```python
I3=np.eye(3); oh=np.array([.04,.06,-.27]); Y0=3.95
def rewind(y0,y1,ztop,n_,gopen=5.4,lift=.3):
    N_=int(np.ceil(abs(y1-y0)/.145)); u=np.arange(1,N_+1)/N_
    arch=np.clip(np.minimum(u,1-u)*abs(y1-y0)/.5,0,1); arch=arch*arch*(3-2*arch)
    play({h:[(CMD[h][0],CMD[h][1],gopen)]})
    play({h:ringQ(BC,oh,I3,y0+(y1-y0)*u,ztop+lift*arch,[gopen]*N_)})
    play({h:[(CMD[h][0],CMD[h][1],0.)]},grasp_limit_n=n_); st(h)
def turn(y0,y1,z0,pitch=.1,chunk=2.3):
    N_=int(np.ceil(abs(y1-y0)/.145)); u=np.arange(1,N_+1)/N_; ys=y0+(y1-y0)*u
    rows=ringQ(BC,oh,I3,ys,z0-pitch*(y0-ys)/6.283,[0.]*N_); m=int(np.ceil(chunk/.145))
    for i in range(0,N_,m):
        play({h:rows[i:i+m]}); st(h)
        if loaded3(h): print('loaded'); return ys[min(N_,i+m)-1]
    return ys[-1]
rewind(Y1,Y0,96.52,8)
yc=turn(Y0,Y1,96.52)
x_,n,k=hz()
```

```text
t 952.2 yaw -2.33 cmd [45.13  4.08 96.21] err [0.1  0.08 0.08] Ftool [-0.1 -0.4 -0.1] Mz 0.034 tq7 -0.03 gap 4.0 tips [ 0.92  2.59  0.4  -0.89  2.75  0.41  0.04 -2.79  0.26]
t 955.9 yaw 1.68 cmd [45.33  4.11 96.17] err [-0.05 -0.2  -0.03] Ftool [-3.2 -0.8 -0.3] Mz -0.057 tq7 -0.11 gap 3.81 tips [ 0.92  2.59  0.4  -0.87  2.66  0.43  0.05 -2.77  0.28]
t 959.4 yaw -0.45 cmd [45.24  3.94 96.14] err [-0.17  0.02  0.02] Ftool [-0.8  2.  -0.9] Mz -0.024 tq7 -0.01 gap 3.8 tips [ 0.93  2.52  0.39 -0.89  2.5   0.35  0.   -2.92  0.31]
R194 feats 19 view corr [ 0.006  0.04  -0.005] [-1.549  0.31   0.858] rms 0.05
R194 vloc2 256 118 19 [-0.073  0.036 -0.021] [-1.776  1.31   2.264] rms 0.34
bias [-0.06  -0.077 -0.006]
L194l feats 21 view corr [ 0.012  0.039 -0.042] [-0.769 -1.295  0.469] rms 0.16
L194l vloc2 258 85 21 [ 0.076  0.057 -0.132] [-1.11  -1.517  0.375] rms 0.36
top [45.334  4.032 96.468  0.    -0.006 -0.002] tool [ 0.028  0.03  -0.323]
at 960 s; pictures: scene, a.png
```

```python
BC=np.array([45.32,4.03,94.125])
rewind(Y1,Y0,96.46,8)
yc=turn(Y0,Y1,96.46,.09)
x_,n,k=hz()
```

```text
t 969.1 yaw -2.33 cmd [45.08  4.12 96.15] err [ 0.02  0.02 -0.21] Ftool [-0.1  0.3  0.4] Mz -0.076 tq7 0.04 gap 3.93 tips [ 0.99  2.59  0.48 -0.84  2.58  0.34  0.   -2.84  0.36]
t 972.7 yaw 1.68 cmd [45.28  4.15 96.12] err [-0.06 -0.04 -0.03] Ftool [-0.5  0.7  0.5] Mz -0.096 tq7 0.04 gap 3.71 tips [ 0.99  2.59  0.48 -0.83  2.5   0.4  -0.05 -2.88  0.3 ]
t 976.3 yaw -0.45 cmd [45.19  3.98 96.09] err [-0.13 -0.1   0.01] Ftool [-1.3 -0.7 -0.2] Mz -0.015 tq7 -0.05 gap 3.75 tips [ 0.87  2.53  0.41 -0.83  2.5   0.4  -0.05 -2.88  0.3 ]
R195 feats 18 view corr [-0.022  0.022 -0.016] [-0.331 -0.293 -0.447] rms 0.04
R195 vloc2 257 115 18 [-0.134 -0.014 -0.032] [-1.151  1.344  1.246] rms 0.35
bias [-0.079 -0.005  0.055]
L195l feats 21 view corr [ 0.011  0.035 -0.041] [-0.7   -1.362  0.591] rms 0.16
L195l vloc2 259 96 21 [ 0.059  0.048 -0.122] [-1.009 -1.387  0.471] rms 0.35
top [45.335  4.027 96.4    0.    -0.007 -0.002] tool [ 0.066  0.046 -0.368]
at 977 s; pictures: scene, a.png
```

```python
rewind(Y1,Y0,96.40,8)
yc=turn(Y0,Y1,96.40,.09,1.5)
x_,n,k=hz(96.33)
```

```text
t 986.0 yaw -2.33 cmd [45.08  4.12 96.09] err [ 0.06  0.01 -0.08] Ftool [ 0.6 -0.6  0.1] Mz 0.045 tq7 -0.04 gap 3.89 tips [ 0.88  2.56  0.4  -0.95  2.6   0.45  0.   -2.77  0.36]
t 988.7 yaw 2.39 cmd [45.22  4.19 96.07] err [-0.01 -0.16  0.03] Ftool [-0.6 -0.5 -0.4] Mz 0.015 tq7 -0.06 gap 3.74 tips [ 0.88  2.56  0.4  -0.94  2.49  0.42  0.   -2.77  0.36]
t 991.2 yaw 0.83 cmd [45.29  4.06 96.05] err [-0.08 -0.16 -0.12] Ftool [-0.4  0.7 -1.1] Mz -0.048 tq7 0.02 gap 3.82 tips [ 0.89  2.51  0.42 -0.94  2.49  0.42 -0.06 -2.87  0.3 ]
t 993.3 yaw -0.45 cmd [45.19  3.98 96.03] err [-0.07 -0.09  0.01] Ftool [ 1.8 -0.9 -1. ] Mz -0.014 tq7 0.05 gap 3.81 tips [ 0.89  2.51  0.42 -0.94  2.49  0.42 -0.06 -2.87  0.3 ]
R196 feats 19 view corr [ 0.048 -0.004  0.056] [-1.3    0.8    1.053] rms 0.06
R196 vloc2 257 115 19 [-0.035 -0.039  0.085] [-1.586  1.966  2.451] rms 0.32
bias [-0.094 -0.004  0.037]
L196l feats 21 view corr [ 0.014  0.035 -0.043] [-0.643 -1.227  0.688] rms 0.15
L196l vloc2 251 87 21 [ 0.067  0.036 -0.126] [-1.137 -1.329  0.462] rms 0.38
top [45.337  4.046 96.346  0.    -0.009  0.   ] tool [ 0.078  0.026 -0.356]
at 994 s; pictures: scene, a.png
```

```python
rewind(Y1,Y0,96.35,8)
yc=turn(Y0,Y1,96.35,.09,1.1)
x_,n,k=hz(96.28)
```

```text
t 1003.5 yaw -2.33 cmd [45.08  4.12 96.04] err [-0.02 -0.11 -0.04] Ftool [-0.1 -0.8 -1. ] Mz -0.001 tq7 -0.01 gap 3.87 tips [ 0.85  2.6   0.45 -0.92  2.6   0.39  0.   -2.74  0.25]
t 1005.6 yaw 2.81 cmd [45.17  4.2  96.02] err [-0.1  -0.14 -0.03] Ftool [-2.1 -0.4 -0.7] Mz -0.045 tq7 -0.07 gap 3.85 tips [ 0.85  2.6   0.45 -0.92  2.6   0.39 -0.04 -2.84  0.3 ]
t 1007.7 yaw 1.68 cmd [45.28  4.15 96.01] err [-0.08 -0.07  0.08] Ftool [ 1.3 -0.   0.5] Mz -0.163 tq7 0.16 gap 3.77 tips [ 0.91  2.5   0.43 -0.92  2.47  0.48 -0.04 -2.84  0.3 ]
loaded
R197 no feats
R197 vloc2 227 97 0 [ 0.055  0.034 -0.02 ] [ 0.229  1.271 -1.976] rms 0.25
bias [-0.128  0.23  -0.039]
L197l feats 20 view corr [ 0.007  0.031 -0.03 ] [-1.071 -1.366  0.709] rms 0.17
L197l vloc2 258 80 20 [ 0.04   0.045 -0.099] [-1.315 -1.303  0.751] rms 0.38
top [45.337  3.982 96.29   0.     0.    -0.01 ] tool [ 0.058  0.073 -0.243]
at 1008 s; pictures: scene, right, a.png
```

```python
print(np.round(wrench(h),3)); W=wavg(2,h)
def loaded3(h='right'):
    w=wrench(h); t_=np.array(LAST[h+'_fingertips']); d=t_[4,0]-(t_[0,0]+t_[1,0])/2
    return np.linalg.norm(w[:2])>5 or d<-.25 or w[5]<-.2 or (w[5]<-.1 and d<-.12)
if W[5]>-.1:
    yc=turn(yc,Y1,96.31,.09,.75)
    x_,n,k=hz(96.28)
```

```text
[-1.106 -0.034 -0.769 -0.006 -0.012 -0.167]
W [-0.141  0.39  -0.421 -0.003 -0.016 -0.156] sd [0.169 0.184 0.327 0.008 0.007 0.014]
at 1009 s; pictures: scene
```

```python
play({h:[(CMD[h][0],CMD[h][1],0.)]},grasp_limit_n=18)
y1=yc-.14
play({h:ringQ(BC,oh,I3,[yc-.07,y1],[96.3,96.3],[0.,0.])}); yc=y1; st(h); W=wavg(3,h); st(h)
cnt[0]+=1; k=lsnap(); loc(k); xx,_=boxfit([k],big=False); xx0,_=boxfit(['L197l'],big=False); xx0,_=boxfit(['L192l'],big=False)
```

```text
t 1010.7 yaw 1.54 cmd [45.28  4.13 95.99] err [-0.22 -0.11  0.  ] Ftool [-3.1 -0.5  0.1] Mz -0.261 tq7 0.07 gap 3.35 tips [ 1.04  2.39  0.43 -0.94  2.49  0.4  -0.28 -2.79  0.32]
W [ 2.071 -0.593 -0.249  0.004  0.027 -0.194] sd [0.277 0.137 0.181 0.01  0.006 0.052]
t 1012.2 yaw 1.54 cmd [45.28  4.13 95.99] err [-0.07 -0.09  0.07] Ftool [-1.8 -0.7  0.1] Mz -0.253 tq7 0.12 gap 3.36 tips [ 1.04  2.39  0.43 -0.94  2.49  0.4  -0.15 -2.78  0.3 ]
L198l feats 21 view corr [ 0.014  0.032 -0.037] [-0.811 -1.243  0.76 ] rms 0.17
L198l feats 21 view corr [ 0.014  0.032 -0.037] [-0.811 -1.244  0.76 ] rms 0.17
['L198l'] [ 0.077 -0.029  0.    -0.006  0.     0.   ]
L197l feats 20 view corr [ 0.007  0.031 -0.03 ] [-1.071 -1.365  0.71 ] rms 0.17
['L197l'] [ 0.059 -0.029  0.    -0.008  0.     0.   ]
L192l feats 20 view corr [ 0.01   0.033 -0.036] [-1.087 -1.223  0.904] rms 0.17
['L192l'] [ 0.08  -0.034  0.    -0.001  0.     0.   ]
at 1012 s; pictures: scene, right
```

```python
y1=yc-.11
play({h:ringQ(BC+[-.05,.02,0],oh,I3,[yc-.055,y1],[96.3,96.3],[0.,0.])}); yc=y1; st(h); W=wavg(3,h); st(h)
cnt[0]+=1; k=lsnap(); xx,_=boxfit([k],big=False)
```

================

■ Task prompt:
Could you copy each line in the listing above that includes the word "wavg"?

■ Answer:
print(np.round(wrench(h),3)); W=wavg(2,h)
play({h:ringQ(BC,oh,I3,[yc-.07,y1],[96.3,96.3],[0.,0.])}); yc=y1; st(h); W=wavg(3,h); st(h)
play({h:ringQ(BC+[-.05,.02,0],oh,I3,[yc-.055,y1],[96.3,96.3],[0.,0.])}); yc=y1; st(h); W=wavg(3,h); st(h)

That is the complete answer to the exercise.